Kegiatan yang mengusung tema ‘Mempertanyakan Transparansi Dana Bencana Sulawesi Tengah’ itu adalah bagian dari bentuk kepedulian atas masih banyak korban bencana gempa bumi dan tsunami pada tahun 2018 lalu, yang belum mendapatkan haknya.
“Kami sudah fokus melakukan diskusi-diskusi dan turun lapangan (survei) untuk melihat nasib penyintas bencana gempa dan tsunami yang terjadi pada tahun 2018 lalu, namun masih meninggalkan luka dan kesedihan masyarakat,” tandas Koordinator Aliansi Sulteng Menggugat, Alvian.
Kegiatan ini, sambungnya, bagian dari sharing hasil diskusi dan turun lapang terkait penanganan penyintas korban pascabencana, serta mempertanyakan transparansi anggaran dana bencana yang terjadi pada tahun 2018 lalu di Sulteng.
“Berdasarkan fakta di lapangan masih banyak korban yang belum mendapatkan apa yang harusnya didapatkan, seperti dana stimulan, misalnya.

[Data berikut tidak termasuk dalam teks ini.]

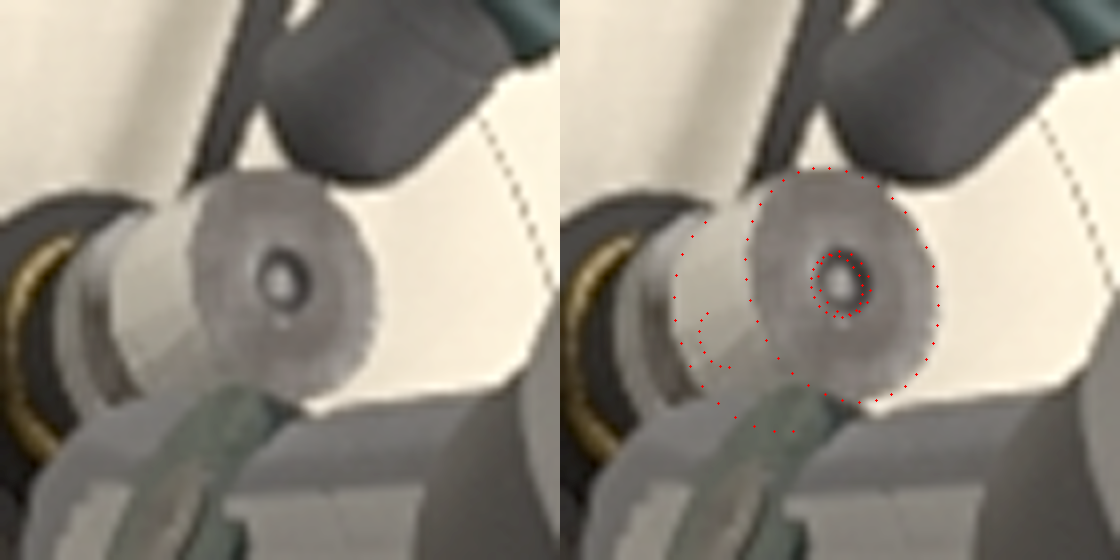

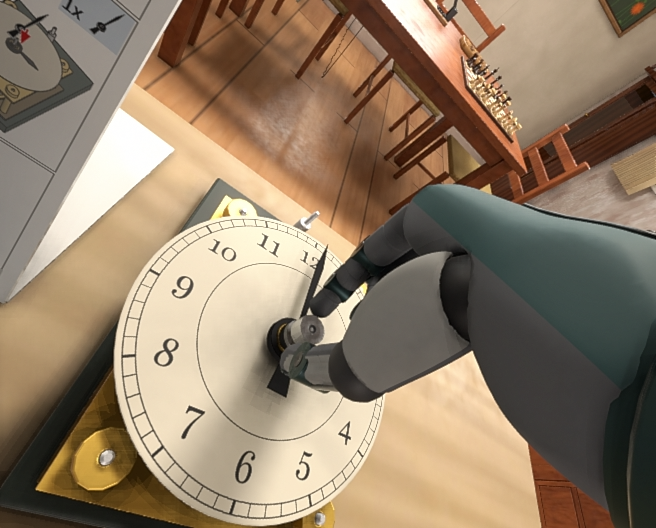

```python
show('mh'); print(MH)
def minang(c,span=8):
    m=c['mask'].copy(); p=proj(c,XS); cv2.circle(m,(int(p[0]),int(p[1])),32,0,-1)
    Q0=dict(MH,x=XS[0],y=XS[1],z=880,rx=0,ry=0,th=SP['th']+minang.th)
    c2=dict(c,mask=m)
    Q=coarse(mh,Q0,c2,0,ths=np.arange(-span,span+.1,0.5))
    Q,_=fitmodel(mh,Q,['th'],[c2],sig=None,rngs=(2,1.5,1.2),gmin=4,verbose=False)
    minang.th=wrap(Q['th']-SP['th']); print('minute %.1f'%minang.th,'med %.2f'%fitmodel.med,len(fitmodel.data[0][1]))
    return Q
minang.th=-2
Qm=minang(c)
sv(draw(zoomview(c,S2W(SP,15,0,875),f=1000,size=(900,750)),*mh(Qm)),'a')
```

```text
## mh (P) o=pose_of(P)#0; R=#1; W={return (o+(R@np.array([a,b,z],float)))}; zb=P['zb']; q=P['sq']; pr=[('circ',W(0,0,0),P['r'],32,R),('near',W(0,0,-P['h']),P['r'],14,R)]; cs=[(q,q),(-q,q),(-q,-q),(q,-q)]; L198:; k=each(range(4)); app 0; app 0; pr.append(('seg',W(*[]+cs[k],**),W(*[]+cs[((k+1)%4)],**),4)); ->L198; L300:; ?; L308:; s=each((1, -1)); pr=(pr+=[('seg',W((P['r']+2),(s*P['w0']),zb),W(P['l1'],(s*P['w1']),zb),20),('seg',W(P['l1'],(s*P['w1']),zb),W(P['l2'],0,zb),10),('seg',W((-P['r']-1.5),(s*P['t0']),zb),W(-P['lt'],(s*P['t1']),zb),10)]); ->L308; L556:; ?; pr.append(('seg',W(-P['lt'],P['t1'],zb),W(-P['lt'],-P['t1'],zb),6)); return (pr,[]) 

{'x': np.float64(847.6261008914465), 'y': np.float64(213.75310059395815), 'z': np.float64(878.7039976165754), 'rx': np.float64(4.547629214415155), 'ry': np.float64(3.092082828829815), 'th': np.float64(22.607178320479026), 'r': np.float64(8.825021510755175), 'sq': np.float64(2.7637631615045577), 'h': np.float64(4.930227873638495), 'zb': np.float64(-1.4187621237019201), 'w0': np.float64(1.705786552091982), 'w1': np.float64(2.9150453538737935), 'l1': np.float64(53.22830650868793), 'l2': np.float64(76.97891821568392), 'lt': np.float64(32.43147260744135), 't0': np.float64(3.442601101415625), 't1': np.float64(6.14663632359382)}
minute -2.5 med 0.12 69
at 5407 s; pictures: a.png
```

Pendistribusian bantuan juga ada yang tidak tepat sasaran dan belum seharusnya,” kata Alvian.
Menurutnya, masih terdapat 33.982 kepala keluarga (KK) di Sulteng yang belum memiliki hunian layak, sedangka 19.183 KK tinggal di hunian sementara (Huntara). Sehingga total terdapat 172.172 jiwa penyitas bencana di Kota Palu, Kabupaten Sigi dan Donggala adalah pengungsi.

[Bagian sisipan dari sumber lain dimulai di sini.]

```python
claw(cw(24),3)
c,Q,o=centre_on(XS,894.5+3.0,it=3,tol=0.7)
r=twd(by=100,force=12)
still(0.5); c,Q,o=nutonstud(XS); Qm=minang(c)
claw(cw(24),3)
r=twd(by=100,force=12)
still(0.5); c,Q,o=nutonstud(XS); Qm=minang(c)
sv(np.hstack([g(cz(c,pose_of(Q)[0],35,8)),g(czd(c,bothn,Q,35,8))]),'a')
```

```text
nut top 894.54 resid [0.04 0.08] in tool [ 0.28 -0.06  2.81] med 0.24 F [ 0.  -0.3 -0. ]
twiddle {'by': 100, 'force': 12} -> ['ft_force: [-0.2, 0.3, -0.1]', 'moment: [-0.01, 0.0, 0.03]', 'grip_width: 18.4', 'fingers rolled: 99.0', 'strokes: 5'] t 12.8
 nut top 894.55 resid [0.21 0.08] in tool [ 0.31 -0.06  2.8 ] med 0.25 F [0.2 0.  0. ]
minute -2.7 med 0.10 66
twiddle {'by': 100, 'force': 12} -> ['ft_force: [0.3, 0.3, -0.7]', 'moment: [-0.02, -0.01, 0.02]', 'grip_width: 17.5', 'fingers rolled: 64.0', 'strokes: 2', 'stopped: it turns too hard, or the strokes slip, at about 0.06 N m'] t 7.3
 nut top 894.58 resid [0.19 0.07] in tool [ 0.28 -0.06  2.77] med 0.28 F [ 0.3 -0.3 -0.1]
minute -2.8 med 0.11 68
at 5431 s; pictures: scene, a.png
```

Instruksi Presiden Nomor 10 Tahun 2018 tentang Percepatan Rehabilitasi dan Rekonstruksi Pasca Bencana Gempa Bumi dan Tsunami di Sulteng, sudah lama sampai dua tahun, harusnya persoalan dan permasalahan itu sudah selesai.
“Jangan sampai anggaran dana bencana digunakan sebagai dana untuk kampanye atau dialokasikan untuk proyek non-bencana, seperti infrastruktur jalan dan lainlain. Seharusnya masyarakat sudah bisa tinggal di hunian tetap, sudah bukan lagi hunian sementara. Hari ini pemerintah Sulteng masih saja fokus pada kegiatan seremonial yang tidak penting,” tegas Jasrin, salah satu anggota Aliansi Sulteng Menggugat.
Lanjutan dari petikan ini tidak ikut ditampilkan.